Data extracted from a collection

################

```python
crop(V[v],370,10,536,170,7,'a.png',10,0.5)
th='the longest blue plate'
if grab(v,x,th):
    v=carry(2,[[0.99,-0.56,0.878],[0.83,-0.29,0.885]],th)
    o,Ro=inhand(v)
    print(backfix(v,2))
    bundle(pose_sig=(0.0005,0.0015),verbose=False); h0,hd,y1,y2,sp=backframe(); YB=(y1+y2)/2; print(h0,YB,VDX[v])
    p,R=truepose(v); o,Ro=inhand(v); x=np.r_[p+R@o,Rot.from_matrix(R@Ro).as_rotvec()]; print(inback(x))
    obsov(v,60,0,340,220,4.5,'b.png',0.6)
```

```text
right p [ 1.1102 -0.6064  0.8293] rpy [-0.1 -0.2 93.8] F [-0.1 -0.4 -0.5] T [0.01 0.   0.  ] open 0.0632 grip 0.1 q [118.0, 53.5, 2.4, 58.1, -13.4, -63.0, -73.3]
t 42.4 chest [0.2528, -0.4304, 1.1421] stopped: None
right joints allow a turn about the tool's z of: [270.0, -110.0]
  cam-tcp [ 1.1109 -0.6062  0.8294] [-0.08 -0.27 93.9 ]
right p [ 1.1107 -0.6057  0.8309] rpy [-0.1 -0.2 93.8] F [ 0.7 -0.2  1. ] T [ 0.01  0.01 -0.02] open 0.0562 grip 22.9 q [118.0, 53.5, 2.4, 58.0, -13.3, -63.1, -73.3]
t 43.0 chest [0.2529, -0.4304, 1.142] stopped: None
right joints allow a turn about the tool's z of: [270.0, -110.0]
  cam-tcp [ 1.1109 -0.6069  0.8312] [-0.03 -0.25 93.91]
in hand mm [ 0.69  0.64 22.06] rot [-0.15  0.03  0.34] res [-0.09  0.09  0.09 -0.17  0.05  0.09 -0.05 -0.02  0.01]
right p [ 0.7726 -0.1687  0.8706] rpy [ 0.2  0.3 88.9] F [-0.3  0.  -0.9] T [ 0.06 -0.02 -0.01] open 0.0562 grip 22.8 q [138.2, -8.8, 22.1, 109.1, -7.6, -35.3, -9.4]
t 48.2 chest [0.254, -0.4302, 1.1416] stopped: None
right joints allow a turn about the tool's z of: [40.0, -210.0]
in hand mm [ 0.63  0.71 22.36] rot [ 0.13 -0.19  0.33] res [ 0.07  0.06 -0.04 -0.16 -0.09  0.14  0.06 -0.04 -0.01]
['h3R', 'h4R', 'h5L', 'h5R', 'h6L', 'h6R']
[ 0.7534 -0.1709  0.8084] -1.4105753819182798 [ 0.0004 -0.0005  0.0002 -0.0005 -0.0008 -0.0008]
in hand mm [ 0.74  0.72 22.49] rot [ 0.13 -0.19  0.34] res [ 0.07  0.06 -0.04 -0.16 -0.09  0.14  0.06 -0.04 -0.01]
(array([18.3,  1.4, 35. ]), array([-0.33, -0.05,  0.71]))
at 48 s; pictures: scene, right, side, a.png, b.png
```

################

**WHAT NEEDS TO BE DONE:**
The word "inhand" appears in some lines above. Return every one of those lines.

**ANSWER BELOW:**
    o,Ro=inhand(v)
    p,R=truepose(v); o,Ro=inhand(v); x=np.r_[p+R@o,Rot.from_matrix(R@Ro).as_rotvec()]; print(inback(x))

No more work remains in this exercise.